The crisis has accelerated the use of robots in both manufacturing and in the services industry as workers and customers need to be protected from the spread of disease. While that’s spurring hopes for a revival in productivity growth, millions of jobs will be threatened with a question mark over whether enough new ones will be created in the process.
Over 100 million people in eight of the world’s largest economies may need to switch occupation by 2030, according to McKinsey & Co. Those most likely to suffer skill gaps are the less educated, women, ethnic minorities and the young.
The longer people are out of work the more their skills atrophy in a process known as hysteresis.

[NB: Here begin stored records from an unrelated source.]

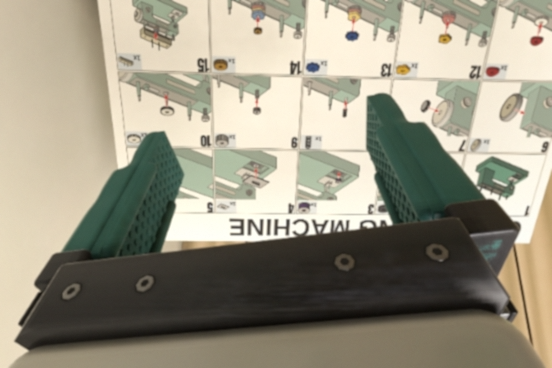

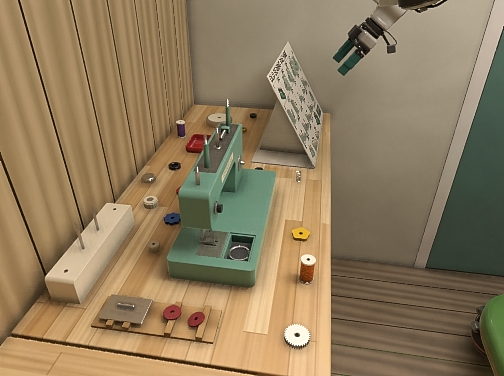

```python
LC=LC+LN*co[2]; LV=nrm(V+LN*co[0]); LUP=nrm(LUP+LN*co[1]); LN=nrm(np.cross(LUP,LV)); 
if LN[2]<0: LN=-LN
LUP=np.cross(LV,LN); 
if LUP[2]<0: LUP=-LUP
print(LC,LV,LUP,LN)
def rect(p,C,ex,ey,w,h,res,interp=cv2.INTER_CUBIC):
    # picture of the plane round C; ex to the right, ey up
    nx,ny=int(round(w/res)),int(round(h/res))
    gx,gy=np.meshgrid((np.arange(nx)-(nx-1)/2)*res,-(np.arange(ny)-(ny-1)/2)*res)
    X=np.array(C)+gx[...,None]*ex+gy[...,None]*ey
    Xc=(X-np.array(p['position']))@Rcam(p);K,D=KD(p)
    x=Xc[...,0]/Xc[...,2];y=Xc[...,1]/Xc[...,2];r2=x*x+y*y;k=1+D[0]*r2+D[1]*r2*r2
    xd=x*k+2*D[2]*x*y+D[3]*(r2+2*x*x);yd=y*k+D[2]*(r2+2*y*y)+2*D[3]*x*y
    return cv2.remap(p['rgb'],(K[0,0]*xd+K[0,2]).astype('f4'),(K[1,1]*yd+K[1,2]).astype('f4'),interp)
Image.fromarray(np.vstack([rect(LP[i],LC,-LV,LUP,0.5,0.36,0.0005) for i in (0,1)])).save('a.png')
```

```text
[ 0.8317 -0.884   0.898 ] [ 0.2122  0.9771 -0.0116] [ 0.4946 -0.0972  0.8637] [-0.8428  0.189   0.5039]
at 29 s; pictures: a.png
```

“A lot of those jobs are gone forever,” said Eric Robertsen, Standard Chartered Plc’s global head of research. “Low-wage job in marginal companies or marginal sectors are gone as the companies have gone bankrupt or the sectors have been hollowed out. A lot of the more-adaptive companies will have filled the void but with fewer workers.”
Even where jobs aren’t lost, work patterns have shifted and it remains an open debate about how those changes will impact wage packets.
Longer-term effects will also be evident in human capital after the pandemic locked out children and university students from classrooms for as much as a year in some countries.
The Organization for Economic Cooperation and Development calculated in September that even a loss equal to a third of a year for pupils affected by closures when the pandemic was declared could curb a country’s GDP over the remainder of the century. Students in grades 1-12 may see 3% lower income over their lifetimes, the OECD warned, with the poor or those from minority backgrounds hardest hit.
How to finance a full recovery will be complicated by the extra $24 trillion in borrowing that the world took on in 2020, bringing total debt to a new high of $281 trillion, according to the Institute of International Finance.
Even without a debt crisis, once interest rates start to rise both governments and companies will come under pressure, according to Mark Zandi, chief economist of Moody’s Analytics.
“The global economy will get back to full employment after the pandemic much more quickly than it did after the financial crisis,” he said. “But once back to full employment the global economy will be stuck in the low gear that prevailed prior to the pandemic.”